Meet a woman who knows that a pig, can save a life… because it’s saving her own! Vincentia is the mother to ten children, including two sets of twins. Her story of poverty begins in the 1980s, when during her 7th pregnancy she suffered an obstetric fistula injury, and she lost that child.
Since the birth and loss of her 7th child, she has known about a surgery that could heal her, but she did not believe she could afford it until she heard a radio announcement for Kitovu Hospital, which operates a fistula surgery camp four times per year.

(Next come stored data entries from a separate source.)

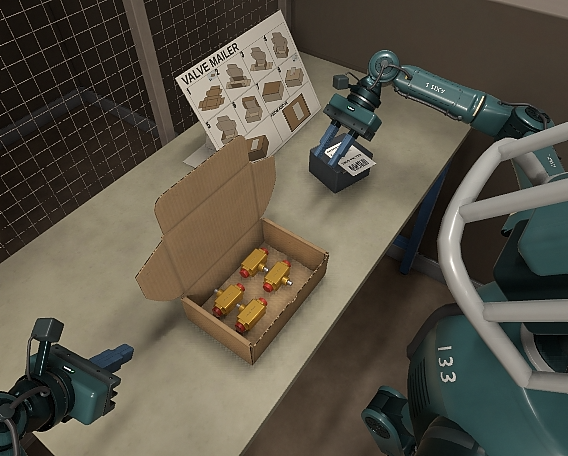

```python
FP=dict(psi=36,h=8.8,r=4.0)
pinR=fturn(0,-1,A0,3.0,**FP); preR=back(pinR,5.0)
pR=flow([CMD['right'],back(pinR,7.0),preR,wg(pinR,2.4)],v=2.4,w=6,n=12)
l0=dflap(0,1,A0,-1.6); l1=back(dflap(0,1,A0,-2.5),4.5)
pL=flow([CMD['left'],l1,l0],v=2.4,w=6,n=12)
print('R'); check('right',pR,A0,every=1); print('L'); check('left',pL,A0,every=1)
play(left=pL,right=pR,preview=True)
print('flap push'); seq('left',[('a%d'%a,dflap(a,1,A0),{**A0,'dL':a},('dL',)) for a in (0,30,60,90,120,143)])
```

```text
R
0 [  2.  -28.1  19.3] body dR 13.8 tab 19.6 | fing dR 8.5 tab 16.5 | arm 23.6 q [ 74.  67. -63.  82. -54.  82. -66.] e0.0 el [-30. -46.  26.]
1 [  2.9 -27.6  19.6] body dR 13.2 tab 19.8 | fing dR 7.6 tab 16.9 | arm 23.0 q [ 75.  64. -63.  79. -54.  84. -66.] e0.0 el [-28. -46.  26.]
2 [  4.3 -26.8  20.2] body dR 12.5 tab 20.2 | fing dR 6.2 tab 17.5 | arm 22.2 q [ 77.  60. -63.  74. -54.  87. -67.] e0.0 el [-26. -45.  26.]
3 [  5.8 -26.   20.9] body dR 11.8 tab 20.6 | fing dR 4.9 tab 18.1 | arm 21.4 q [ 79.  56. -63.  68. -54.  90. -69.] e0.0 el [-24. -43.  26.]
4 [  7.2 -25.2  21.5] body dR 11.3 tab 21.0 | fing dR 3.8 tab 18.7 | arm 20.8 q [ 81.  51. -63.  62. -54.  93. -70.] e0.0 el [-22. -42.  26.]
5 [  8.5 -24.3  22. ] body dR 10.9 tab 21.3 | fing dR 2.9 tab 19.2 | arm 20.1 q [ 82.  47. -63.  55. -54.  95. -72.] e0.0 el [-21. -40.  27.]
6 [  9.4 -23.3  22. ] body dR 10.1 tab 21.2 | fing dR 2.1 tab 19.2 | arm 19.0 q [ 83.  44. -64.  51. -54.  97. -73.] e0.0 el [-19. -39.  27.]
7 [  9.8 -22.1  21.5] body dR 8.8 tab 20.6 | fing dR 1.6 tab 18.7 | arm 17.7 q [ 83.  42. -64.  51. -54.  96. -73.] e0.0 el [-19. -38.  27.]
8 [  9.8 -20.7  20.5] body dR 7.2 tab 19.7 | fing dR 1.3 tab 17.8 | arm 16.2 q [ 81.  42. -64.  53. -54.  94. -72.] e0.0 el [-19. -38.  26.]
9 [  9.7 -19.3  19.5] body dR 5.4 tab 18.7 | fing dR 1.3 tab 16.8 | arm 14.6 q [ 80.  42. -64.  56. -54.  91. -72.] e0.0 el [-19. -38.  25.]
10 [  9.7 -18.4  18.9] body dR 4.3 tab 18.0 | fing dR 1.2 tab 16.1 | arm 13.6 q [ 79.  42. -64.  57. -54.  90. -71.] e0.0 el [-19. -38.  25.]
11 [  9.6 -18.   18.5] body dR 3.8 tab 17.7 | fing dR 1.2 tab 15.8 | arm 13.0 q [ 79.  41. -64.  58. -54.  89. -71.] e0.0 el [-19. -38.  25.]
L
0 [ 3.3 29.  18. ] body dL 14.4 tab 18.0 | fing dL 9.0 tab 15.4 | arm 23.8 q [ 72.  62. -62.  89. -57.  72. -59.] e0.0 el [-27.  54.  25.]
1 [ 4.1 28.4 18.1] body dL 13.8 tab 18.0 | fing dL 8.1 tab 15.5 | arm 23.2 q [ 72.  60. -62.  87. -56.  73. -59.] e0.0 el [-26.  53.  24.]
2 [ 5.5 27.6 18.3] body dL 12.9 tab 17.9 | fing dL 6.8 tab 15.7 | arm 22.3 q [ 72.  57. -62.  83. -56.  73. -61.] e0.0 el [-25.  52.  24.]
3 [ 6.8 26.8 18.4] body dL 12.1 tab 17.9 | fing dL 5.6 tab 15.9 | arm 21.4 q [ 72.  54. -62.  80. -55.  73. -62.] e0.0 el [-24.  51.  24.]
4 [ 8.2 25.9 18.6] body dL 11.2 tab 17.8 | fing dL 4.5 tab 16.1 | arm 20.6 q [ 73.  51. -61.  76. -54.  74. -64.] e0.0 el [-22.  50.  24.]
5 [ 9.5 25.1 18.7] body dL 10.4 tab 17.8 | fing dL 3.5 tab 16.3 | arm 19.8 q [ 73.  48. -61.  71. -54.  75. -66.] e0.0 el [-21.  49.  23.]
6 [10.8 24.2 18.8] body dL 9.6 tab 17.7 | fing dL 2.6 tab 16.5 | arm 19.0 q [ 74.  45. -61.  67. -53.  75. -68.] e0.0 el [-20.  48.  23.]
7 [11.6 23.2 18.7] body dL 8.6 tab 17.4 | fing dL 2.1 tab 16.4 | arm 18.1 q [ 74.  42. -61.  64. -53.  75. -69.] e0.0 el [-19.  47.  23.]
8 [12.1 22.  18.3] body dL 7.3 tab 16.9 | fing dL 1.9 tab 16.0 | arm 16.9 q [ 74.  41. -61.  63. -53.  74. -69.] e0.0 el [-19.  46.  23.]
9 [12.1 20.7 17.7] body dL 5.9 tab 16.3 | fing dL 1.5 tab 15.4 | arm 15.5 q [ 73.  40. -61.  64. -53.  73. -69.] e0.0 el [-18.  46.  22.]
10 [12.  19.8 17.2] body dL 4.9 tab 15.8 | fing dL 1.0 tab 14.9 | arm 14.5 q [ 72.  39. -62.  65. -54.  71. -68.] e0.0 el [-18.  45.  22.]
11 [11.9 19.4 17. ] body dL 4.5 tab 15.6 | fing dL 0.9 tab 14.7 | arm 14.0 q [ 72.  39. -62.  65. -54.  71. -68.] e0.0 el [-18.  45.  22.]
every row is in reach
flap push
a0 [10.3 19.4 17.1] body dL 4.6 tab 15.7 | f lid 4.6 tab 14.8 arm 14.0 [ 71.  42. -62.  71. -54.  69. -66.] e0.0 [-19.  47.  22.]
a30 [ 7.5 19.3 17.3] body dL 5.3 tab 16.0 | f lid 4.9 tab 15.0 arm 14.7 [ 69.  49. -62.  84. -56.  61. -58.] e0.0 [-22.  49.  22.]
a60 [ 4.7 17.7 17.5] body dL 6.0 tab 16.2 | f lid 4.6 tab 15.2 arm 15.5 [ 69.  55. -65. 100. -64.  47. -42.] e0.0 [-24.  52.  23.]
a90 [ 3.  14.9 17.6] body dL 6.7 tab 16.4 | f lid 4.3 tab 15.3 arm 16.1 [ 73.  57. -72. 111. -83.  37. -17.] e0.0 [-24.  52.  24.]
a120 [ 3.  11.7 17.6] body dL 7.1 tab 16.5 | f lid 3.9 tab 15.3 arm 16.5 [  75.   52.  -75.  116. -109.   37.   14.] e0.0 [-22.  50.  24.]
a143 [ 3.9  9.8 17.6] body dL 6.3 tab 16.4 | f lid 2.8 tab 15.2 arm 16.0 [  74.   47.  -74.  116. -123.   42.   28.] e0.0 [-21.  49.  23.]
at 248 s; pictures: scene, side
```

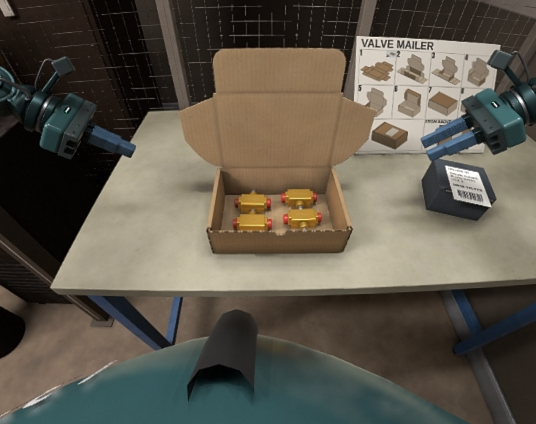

Vincentia received treatment at Kitovu in 2013 and has fully recovered. Since then, she has joined the Piglet Living Loan Project and has recruited two women who have become her good friends and who are her support system.
The Piglet Project
Post-fistula women involved in this project receive training in raising and selling pigs, along with an expectation to recruit two neighbors to help them build a zero grazing shed and assist in the project.
Each post-fistula woman receives a high-quality piglet, six months of feed, and vaccinations once completing the project’s preparation requirements. As litters are produced, she can sell piglets at a market as an income project.
Out of the first litter, she passes on a female piglet to each of her helpers. They, in turn, pay forward one female piglet out of their first litters back to the project. And the cycle of this becoming a sustainable microfinance project is showing again and again.